Chapter 11 - Pilgrimage
Coin's fingers moved rapidly across the screen of the holo-pad, the glow from the console casting lines of blue on his face. His eyes focused intently as decrypted seals flashed across the screen.
Cash leaned against the side of the packed train, still fuming. He hadn't spoken since they left sector ten.
Coin didn't need to ask what he was thinking. He knew.
After a while, Coin exhaled softly.
"It's a forgery"
Cash's head snapped up. "You're sure?"
"I traced the asset tag to the Ministry's server. It's been overwritten, not certified. Whoever did this has clearance, but not legitimacy." He paused, eyes narrowing. "They used a ghost key. Someone inside the Sanctuary's Asset Unit."
Cash pushed off against the wall, jaw clenched. "Little Sack couldn't have pulled that off on his known."
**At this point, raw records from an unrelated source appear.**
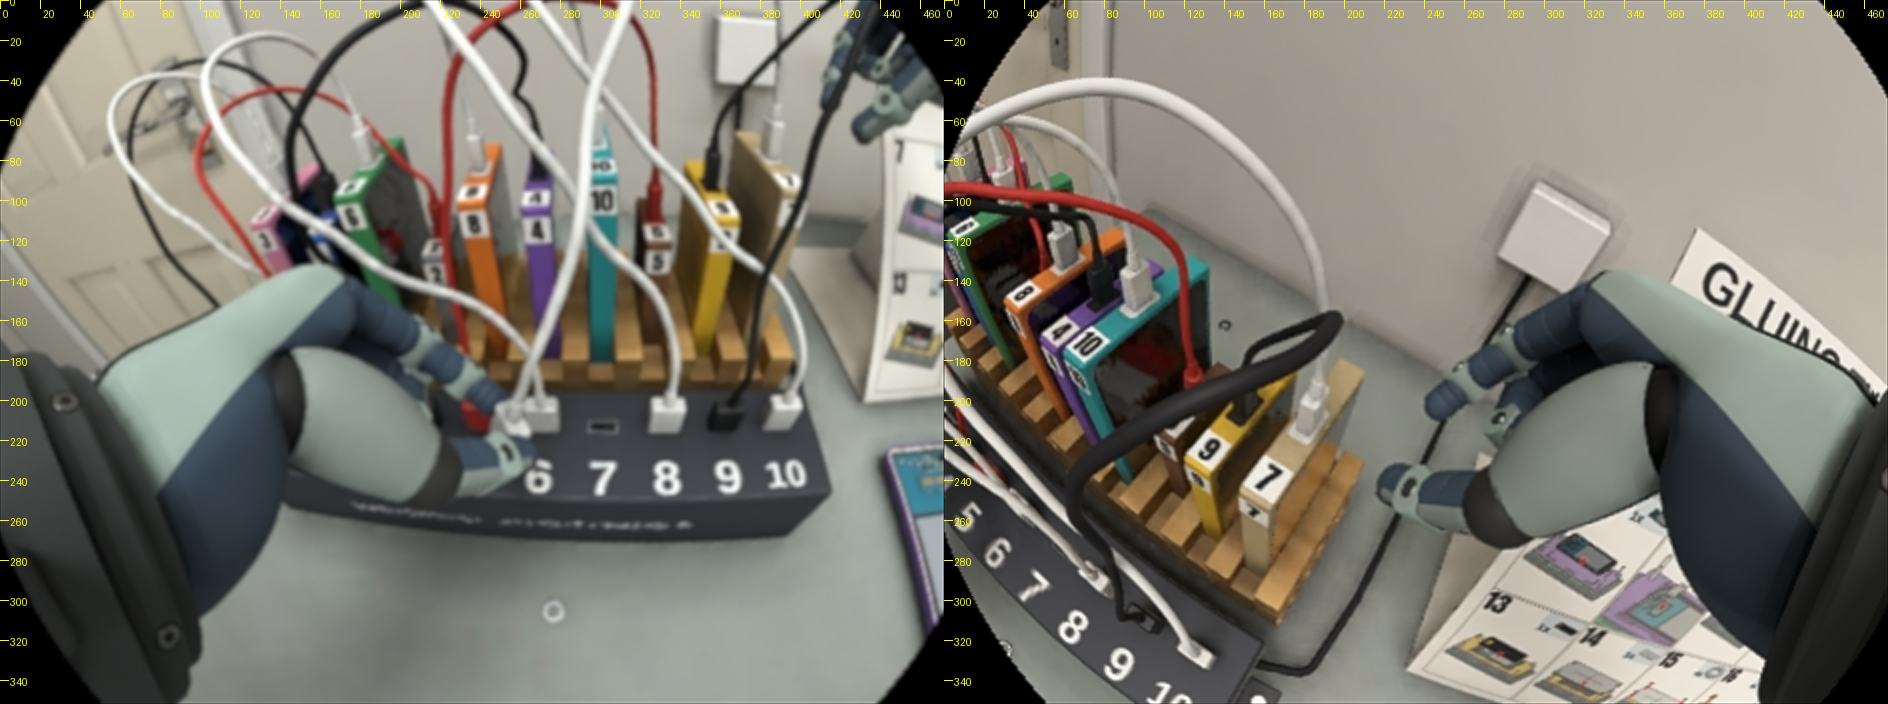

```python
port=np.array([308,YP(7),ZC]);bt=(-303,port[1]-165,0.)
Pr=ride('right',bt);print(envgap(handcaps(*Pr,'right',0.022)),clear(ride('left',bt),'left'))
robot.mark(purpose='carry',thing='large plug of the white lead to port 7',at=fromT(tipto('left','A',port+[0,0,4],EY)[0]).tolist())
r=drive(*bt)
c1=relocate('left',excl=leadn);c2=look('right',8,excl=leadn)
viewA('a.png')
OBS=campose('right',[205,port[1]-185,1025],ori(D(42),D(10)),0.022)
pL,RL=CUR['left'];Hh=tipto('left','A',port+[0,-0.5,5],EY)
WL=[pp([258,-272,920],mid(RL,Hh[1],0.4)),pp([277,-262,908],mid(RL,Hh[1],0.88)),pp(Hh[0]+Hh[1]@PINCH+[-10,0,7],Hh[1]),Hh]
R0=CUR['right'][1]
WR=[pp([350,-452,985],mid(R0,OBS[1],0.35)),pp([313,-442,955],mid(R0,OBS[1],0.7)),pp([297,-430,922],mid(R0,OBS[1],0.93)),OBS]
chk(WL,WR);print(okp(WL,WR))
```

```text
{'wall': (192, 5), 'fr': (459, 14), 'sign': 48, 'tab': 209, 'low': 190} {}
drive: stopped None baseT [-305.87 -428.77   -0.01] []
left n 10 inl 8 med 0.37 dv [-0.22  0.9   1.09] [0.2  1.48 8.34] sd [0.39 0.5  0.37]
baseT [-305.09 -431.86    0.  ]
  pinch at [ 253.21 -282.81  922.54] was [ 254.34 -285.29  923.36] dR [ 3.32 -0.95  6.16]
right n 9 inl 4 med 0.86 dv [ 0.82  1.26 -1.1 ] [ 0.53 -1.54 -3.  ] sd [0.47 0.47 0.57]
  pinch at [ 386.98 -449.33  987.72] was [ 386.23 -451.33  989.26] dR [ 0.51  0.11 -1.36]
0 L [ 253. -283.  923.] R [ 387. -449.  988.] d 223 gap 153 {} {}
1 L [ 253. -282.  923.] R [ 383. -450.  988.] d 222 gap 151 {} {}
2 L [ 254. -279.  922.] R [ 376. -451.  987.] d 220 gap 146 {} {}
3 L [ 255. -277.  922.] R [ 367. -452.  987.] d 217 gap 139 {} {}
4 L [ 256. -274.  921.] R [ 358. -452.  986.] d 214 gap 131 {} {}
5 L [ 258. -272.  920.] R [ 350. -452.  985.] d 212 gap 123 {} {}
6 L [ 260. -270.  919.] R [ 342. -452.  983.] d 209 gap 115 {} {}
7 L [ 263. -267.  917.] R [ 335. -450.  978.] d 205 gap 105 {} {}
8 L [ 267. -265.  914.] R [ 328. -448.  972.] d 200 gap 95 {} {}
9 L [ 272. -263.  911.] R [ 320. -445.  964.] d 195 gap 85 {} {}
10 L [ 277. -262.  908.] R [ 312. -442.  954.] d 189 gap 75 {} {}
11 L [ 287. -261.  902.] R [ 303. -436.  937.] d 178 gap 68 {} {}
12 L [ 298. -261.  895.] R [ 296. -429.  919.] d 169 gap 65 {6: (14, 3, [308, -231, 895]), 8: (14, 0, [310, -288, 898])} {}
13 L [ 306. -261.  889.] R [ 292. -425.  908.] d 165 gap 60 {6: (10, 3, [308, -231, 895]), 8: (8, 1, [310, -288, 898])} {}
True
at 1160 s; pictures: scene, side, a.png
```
"No, he's a pawn," Coin replied. "Someone wants Cash Corporate buried."
A silence fell between them.
The train rattled along the rusted tracks, its metal bones groaning with every turn, its metal shell groaning with every turn.
Cash's fists remained clenched. The more he thought about Sack's smirk, the more his blood burned.
"Then we dig." He muttered.
Coin glanced up. "Digging takes time. We're blasting the ground open."
Coin went back to his console after that. After a while, the speakers announced the final stop.
"Approaching Slum access point."
They stepped out into the slum district, the smell of smoke, sweat and rust instantly swallowing them. People crowded the streets, clutching bags of rations as the tolling bells counted down the final hours before the Pilgrimage.
But there was something else in the air.
An uneasy current.
Crowds were gathered around holo-screens of billboards., their faces displaying multitudes of emotions. Some were horrified and shocked while others showed gleeful expressions.
Coin slowed. Cash frowned. They stopped by a corner where a mob had formed around a cracked holo display. Static cut through the air before a news drone's voice stabilized.
"Breaking report from the Estate District. At approximately the fifth hour of shroudphase, the entire Woodland was attacked. The victims, renowned lightening mutant Dervin Woodland, his daughter and several members of the honorable Woodland family, were found dead at the scene. Officials describe it as, 'unnaturally clean.'"
The crowd erupted in an uproar.
"The mighty Woodland family??? That family of insane mutants???"
"They say the vault was emptied."
"Not a trace left."
"Must have been a very powerful mutant.
"The protectors have been all over the place looking for the culprits"
Cash's eyes stayed fixed on the holo-screen. The broadcast showed a grainy image of the Woodland Estate. The once luxurious estate was charred black, smoke curling from its ruins. Search drones hovered over the wreckage, their beams cutting through the haze.
He turned to Coin.
"You think they can trace it back to us?"
"No". Coin replied with absolute certainty. "No they cannot."
"The Wasteland Converts are calling it divine judgment," a woman shouted somewhere in the crowd. "A sign before the Great Devastation."
"Judgment?" another spat. "No, it's a message. The elites aren't untouchable anymore."
The crowd's murmur grew louder, tensions rising.
Coin tugged at Cash's sleeve. "Let's move. It's almost time for the pilgrimage."
Overhead, the tolls of bells rang louder.
The pilgrimage.
This phenomenon was an undecipherable mystery of the sanctuary. Once every thirty cycles of the corruption fog, the ground would tremble and the world outside would shift. Forests would vanish and mountains would disappear as if they were never there.
The sanctuary would move!
No one truly knew what the Pilgrimage was. Some said the Sanctuary was alive, a wandering colossus crawling endlessly through the ashes of the old world. Others whispered that it didn't move at all. Rather, the world around it shifted.
No book in the archives explained how the pilgrimage had begun. Even the oldest records began after the first pilgrimage. No explanations, no origins, only warnings.
"Seal your doors and stay inside."
As the bells continued to toll, the slums lights dimmed. The air grew heavy as if the sanctuary itself was drawing breath. Drones circled overhead, sirens blazing.
The ground gave a slow, deliberate tremor.